Есть статья о пробке в Малой советской энциклопедии размером в тридцать пять строк.
«Пробка, — пишется в ней, — кора пробкового дуба. Важнейшее применение пробки — для закупоривания бутылок, банок, бочек и т. п. По аналогии такие затычки называются пробкой и в том случае, когда они готовятся из другого материала (например, дерева, резины и т. п.). Ежегодная продукция пробки около 250 тысяч тонн, из них около 45 % дает Португалия, около 30 % — Испания».
Таким образом, из этих нескольких строк мы узнаем, что пять строк вообще имеют больше отношения к резине и другим материалам, чем к пробке, и что 250 тысяч тонн пробки каждый год идет на укупорку бутылок и бочек. Эта цифра станет потрясающей, если вспомнить очень малый объемный вес пробки (1 кубический сантиметр — 0,20 грамма).
К счастью, это не соответствует действительности.
Из серьезных трудов мы узнаем, что пробка — очень интересный и чрезвычайно своеобразный продукт природы. Так, она не боится воды, масла, кислот, жары, холода. Она слабо пропускает звук. Она обладает эластичностью. Вряд ли ее можно использовать лишь для укупорки бутылок.
Этого и нет на самом деле. Справка энциклопедии о «важнейшем применении» пробок неверна. Из пробки делают: линолеум и линкрусты; около двадцати различных ответственных деталей для авиационного, автомобильного и тракторного мотора; важные детали и материалы для артиллерии; термоизоляционные плиты для вагонов-холодильников, для судостроения, для паропроводов в заводских установках и отопления, для жилищного строительства; типографскую краску; диски для полирования стекла; спасательные приборы; протезы; уголь для рисования; поплавки, стельки, подставки и другие мелкие изделия.

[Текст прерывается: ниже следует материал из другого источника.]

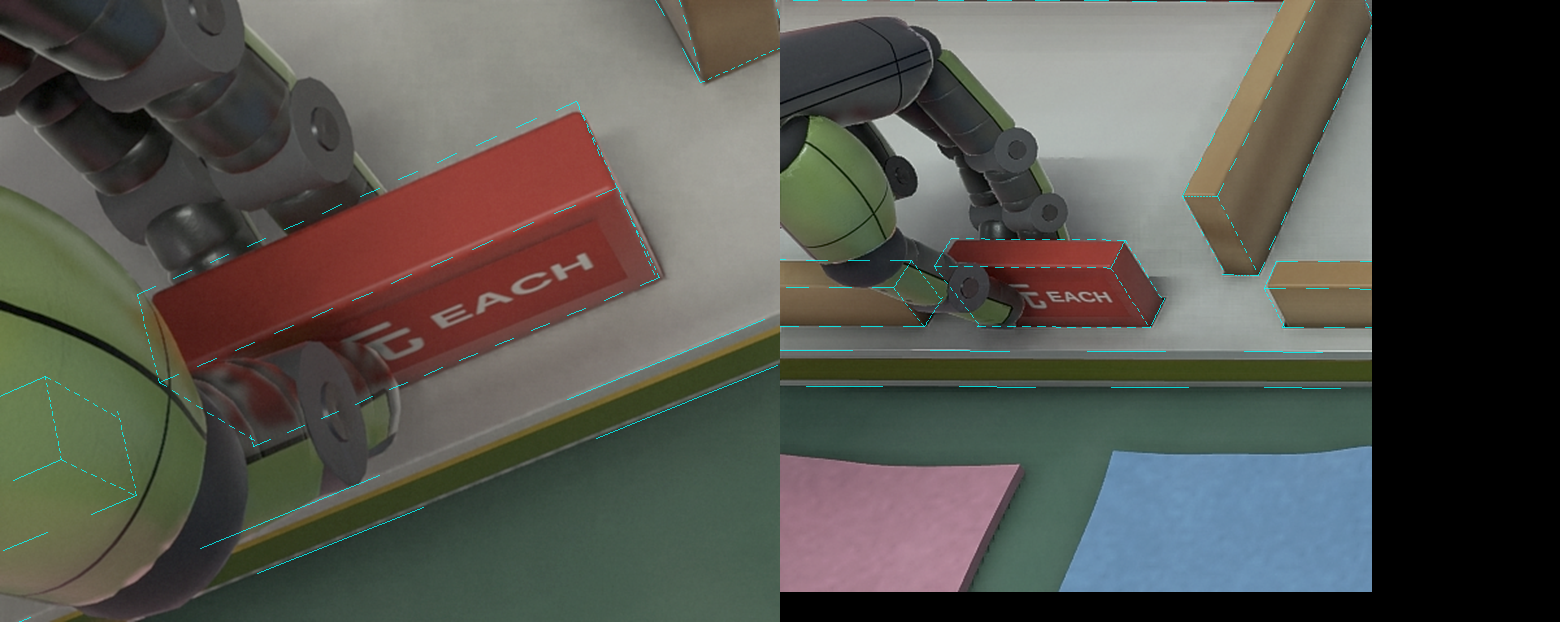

Это многостороннее пробочное производство существует уже несколько десятилетий.
У нас этим занимается линолеумно-линкрустный и пробочно-изоляционный завод «Большевик» в Одессе. Это единственный завод всех пробковых изделий в Союзе, завод-уникум.
Во всем остальном мире пробковое производство и сбор сырья монополизированы в узких кругах трестов и картелей.

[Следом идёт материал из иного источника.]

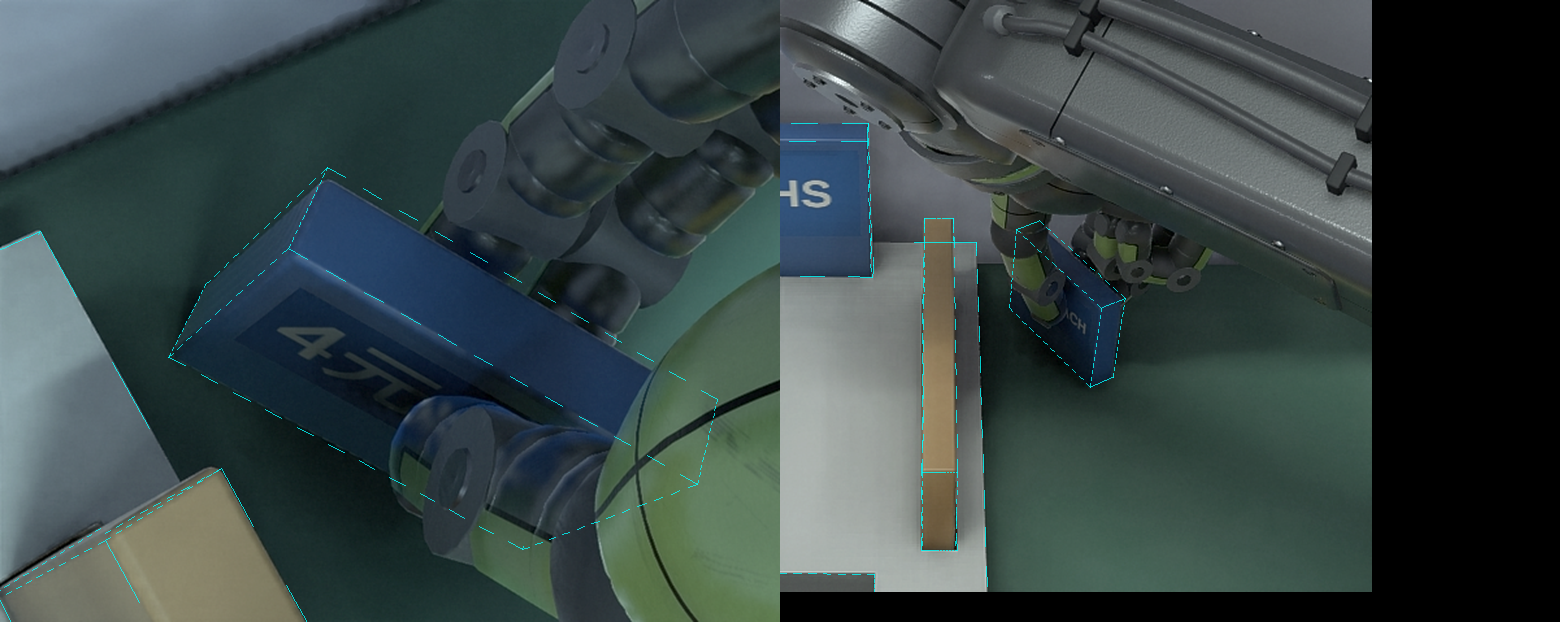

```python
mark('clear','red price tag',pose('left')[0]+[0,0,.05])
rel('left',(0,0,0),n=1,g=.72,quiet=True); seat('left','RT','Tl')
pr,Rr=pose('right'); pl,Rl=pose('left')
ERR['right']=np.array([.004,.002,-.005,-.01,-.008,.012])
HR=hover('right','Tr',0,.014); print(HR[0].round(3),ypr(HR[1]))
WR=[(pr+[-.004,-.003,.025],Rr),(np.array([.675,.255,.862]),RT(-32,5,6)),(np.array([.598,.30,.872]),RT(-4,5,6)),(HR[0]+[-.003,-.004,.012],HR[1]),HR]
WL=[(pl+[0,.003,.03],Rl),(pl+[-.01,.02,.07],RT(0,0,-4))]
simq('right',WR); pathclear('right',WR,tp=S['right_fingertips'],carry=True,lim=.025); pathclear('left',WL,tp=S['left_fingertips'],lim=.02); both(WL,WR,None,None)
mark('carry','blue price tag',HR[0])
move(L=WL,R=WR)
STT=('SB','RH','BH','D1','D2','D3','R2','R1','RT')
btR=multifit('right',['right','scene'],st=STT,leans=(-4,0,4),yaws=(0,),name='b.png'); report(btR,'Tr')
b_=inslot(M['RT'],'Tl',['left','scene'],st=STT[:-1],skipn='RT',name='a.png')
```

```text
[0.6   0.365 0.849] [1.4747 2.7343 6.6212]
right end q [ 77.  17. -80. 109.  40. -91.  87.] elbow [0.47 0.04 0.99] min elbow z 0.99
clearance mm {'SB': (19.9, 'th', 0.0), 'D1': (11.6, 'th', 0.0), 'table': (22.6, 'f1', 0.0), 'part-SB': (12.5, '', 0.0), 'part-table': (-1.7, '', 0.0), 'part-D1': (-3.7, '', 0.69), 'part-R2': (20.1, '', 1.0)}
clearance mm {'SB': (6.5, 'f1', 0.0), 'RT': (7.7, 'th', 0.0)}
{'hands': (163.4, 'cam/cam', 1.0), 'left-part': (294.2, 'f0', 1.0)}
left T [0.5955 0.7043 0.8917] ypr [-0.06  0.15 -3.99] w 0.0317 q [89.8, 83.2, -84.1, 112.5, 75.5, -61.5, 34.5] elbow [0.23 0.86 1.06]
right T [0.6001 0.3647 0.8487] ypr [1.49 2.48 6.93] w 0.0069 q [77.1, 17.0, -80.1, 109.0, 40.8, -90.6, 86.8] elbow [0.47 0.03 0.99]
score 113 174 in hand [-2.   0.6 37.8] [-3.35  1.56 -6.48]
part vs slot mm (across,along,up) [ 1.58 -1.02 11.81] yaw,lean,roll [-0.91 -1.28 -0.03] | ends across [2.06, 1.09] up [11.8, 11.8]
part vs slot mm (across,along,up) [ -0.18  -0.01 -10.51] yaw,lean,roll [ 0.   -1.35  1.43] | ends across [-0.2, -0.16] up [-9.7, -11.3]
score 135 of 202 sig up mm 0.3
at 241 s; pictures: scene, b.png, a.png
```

В этом редком продукте соединились обширность применения и сконцентрированность производства.
Специалистов по пробке так же мало, как чайных дегустаторов.
Тайны производства окружали пробку со дня ее рождения. Пробку мало кто знает. Ей не повезло ни в научной, ни в технической, ни в изящной литературе.

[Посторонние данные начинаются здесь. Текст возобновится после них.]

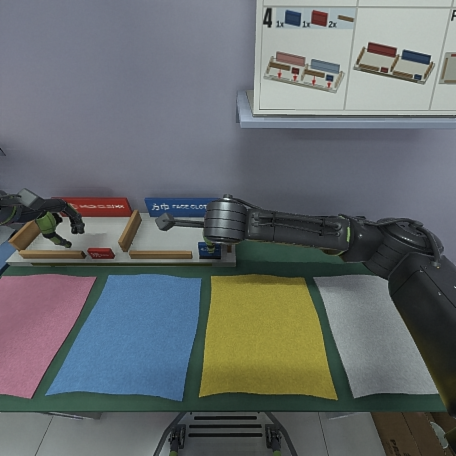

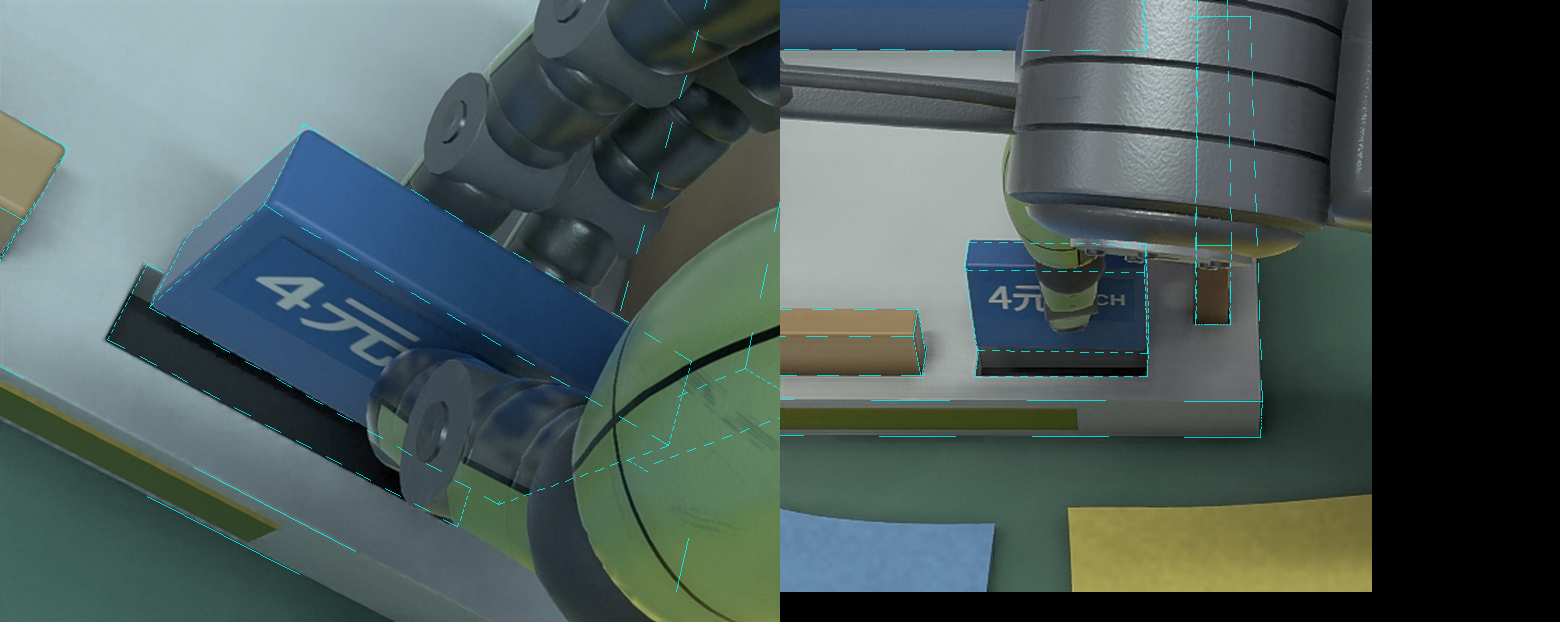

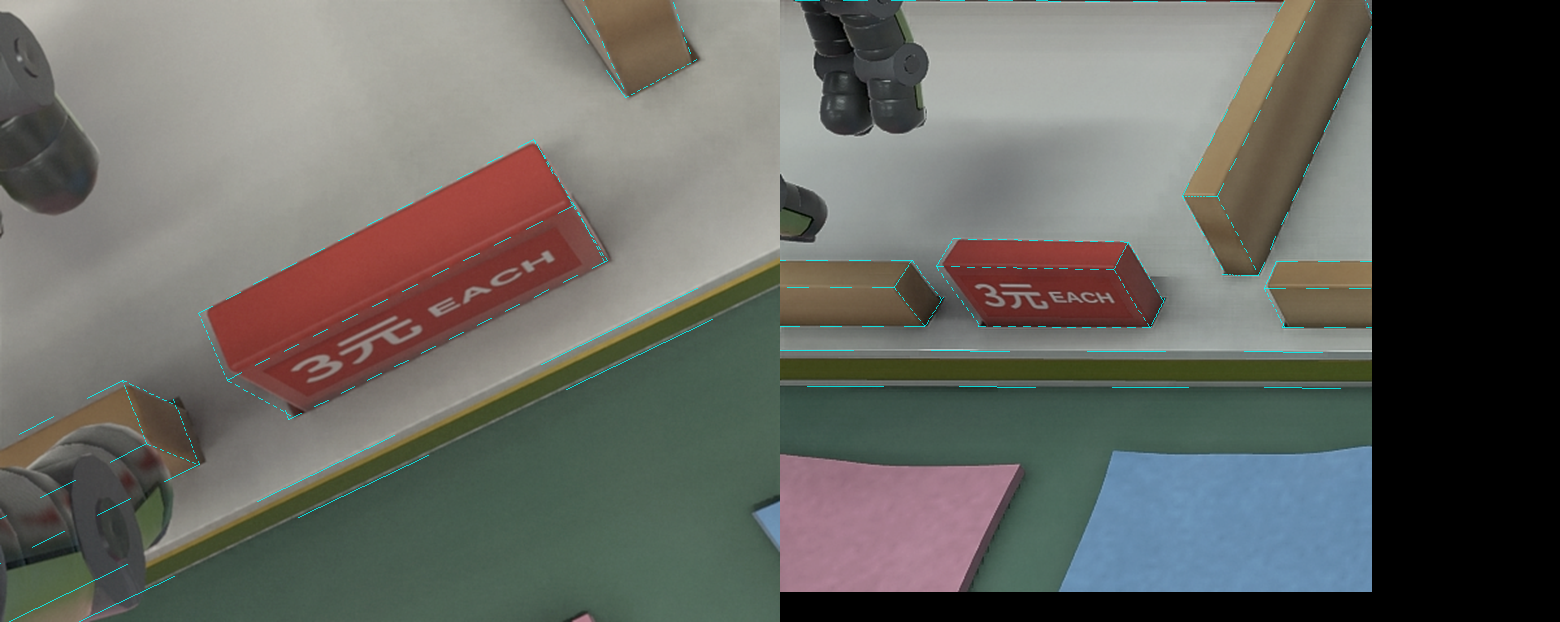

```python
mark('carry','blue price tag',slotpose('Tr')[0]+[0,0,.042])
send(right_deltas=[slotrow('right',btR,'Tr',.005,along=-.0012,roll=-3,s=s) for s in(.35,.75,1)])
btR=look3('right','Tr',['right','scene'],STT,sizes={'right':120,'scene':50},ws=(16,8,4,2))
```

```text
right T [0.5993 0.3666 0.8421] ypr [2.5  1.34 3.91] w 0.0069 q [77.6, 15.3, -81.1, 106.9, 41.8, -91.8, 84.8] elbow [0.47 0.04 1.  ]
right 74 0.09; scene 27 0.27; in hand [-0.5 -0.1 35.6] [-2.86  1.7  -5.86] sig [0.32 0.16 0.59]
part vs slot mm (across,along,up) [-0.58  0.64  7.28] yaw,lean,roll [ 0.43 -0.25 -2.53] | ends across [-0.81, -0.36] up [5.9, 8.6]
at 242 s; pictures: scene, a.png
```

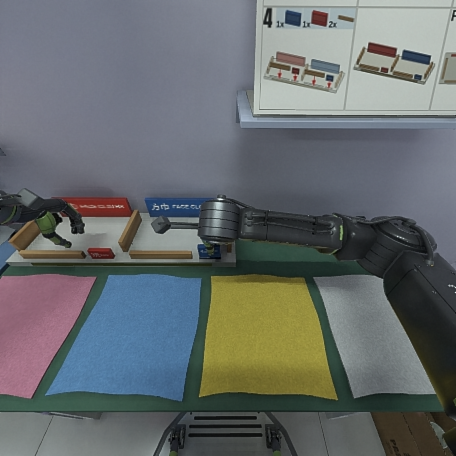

История пробки в СССР — это история завода «Большевик» под Одессой. Завод «Большевик» под Одессой находится на Балтской дороге. Балтская дорога проходит по Пересыпи. Пересыпью называется пригородный район между Черным морем и лиманами. На Пересыпи пахнет копотью и морем. По дороге мчатся грузовики и бегают босые одесские ребятишки. Закаты у Бабеля происходят за Пересыпью. Значит, это на западе, на северо-западе от Одессы.